By Daniel Hunter
Britain’s manufacturers are substantially increasing their innovation in new products, technology and research with plans to use this to grow significantly their presence in emerging markets in the next three years according to a new survey from EEF, the manufacturers’ organisation and NatWest Bank.
The EEF/NatWest Innovation Monitor points to increasingly ambitious innovation strategies following a difficult recovery where most businesses were focused on improving processes to cut costs and meet the needs of existing customers.
But companies are now looking to develop new opportunities, with more than 70% of manufacturers planning to move into new markets on the strength of innovation in products and services — a jump from 54% in the past three years.
However, innovation is a difficult process, which requires significant resources and expertise. Selling into new markets has heightened some of the challenges manufacturers face, particularly the need to deliver innovations quickly.
“After a long and slow recovery manufacturers are looking to drive growth through innovation, developing new products and services for new markets," Commenting, Steve Radley, EEF Director of Policy, said.
"However, the demands of selling into new markets have increased the ‘need for speed’ when it comes to innovation, something that remains a key challenge for manufacturers. Encouragingly, government schemes are well-targeted to help manufacturers, but in order to deliver the stability companies need, there must be a longer-term commitment to innovation funding.”
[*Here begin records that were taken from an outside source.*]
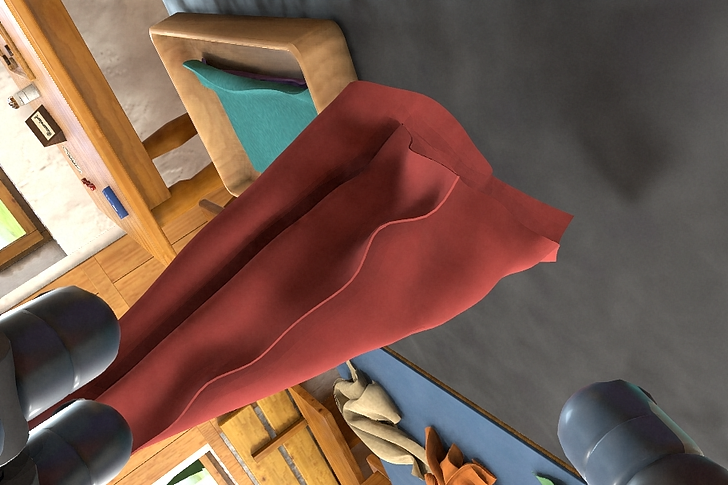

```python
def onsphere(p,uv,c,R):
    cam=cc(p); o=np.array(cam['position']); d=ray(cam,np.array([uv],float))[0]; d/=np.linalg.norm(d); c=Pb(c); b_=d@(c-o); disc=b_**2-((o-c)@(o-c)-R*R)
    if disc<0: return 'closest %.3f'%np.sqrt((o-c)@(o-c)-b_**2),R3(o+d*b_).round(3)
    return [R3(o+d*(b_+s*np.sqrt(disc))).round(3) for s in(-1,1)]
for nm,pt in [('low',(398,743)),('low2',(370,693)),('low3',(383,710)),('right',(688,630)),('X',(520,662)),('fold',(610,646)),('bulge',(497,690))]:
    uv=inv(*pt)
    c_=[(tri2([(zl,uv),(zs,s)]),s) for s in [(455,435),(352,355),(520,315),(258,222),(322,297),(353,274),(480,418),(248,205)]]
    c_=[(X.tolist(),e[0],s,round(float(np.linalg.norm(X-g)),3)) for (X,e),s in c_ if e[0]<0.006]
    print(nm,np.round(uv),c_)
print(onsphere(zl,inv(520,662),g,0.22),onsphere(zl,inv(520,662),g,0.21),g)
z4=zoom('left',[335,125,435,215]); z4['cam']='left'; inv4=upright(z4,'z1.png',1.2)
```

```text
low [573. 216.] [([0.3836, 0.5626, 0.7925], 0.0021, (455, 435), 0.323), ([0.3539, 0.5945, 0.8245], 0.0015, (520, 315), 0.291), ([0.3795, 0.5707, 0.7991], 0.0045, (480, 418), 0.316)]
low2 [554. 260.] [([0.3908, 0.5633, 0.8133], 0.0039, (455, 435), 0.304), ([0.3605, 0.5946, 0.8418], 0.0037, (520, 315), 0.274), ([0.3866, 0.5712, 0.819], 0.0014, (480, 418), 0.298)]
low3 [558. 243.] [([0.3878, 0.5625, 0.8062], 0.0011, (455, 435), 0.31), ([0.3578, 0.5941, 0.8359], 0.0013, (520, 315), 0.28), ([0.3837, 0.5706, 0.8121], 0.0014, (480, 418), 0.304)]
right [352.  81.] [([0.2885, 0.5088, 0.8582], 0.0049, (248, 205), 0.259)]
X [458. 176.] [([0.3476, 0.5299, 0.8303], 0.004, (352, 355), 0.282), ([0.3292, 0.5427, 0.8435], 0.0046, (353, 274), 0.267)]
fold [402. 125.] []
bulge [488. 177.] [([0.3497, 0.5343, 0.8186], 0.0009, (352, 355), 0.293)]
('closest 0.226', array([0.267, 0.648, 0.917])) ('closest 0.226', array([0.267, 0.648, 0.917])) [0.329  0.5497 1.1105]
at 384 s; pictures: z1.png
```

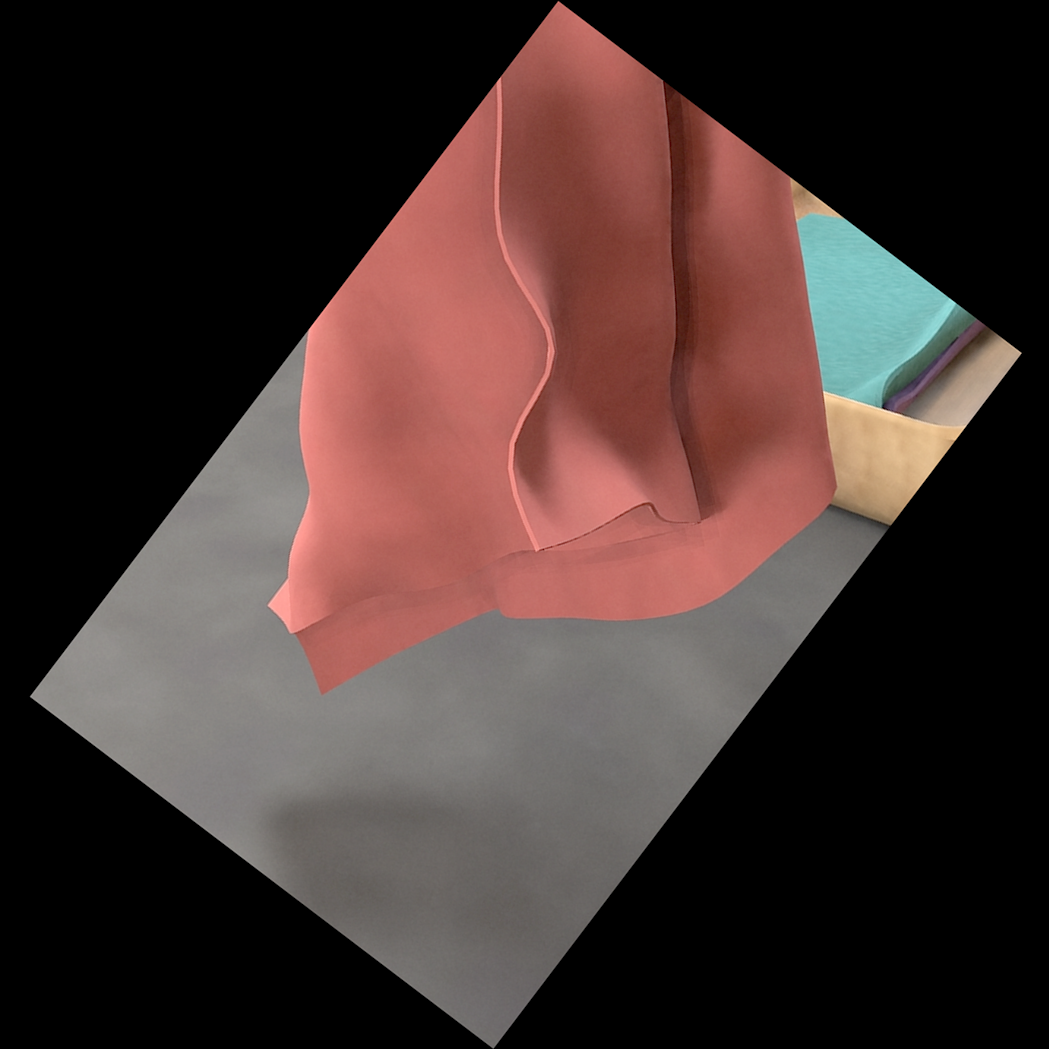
Mark Eastwood, Head of Manufacturing for Business and Commercial Banking at NatWest, said: "Manufacturing plays a vital role in the UK economy and is the backbone of real growth, so it is fantastic to see that confidence is growing across the sector.
"Investment in innovation and research is key to keeping on top of this global market and manufacturers need stability and certainty as they look to invest in new products and markets. I am hugely excited at the outlook for innovation over the coming years. What is evident is how much knowledge and capability not to mention success, already exists within the UK."
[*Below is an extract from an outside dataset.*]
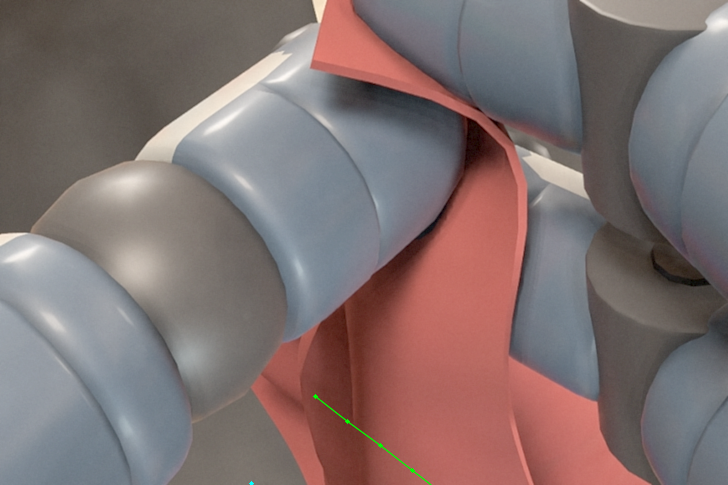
The EEF/NatWest Innovation Monitor found that government support is generally well-targeted to meeting companies’ needs, but EEF is urging government to build on existing work by raising awareness, ensuring stability and keeping access simple. In particular, government should:
- Ensure stability by announcing a long term commitment to the Technology Strategy Board; maintain the breadth of support mechanisms such as the R&D tax credit
- Simplify and streamline application processes and consider an ‘innovation active’ qualification to fast-track access to support.
- Improve access to the new network of Catapult centres by streamlining membership models and, longer term, develop metrics to ensure SME engagement
The report shows taking advantage of new opportunities presents challenges, while concerns about the speed of innovation have been heightened by the growth of low cost competitors and ever shorter product life cycles. Furthermore, accessing facilities and expertise are technical hurdles.
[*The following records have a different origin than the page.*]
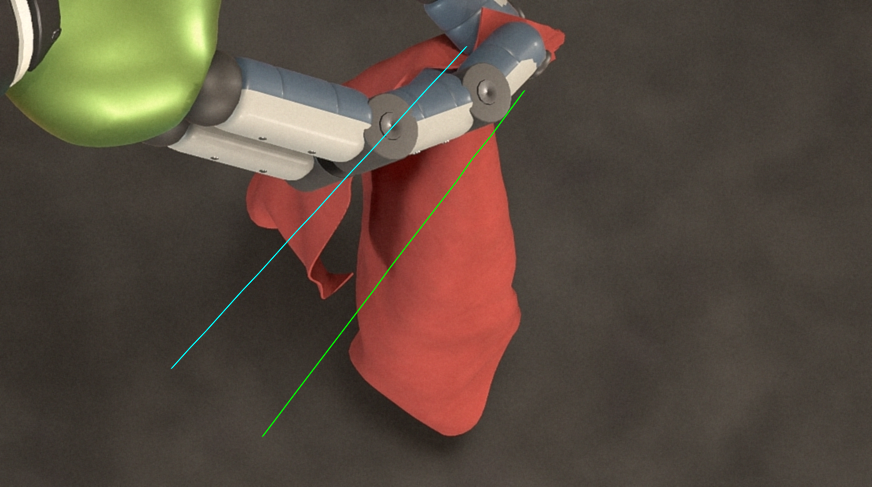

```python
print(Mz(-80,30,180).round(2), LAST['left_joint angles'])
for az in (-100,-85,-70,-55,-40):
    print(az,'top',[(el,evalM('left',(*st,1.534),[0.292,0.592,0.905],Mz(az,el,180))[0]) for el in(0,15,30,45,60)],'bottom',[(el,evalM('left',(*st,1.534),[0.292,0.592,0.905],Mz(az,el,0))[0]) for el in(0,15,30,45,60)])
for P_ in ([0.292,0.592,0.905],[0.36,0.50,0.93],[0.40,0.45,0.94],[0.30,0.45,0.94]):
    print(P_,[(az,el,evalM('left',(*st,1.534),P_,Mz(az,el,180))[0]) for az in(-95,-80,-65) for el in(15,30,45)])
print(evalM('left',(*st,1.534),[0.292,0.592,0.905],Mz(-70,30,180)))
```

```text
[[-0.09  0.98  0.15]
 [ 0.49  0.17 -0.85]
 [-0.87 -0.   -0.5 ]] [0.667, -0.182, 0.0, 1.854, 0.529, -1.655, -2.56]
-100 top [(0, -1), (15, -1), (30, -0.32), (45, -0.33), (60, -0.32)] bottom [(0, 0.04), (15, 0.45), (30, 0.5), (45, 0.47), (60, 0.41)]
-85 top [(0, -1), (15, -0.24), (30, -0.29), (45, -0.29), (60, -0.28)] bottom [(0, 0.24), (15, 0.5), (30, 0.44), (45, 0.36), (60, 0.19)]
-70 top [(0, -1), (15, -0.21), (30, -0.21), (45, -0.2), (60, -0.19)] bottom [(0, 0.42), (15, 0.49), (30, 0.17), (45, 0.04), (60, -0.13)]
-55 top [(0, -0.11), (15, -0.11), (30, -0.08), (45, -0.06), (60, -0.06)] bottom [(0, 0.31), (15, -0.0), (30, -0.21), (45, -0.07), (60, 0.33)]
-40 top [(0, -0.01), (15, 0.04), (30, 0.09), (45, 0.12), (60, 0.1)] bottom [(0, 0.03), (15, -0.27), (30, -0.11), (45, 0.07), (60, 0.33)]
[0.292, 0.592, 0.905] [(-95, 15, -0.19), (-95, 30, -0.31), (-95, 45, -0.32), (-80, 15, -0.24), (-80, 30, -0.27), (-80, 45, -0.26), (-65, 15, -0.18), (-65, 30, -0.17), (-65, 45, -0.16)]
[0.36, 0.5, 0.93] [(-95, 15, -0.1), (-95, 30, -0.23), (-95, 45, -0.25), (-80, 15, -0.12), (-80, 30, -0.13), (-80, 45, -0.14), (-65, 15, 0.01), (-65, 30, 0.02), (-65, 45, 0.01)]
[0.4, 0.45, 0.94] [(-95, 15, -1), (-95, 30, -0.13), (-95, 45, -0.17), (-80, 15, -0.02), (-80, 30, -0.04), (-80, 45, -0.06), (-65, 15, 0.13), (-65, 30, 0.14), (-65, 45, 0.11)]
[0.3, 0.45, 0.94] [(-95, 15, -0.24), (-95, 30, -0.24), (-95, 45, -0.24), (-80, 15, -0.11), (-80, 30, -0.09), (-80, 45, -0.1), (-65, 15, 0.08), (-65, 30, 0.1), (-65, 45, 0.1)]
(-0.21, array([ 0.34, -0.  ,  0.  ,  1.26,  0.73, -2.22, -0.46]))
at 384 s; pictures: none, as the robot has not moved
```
To help overcome these barriers companies are increasingly collaborating with customers, suppliers and research institutions on innovation activity. In particular, the proportion of companies working with research institutions has risen significantly, up from 44% in 2010 to 62% now.
Such collaboration is not limited to within the UK as 51% of companies were working with organisations overseas, and it is not just limited to larger companies, with one third of companies with fewer than 100 employees engaged in such collaboration.
Companies also use government support to help with their innovation. This is well targeted, with schemes such as the Knowledge Transfer Partnership and the new network of Catapult centres helping companies to access expertise and facilities. European funding has also proved an important source of support.
Despite the increasing attention being given towards innovation however, the survey also highlights that at 1.1% of GDP Business Expenditure on R&D (BERD) in the UK remains low by international standards. Even after adjustments for structural differences between countries, the UK is 0.4% below the OECD average and further behind the leading countries such as the US, Sweden and Korea.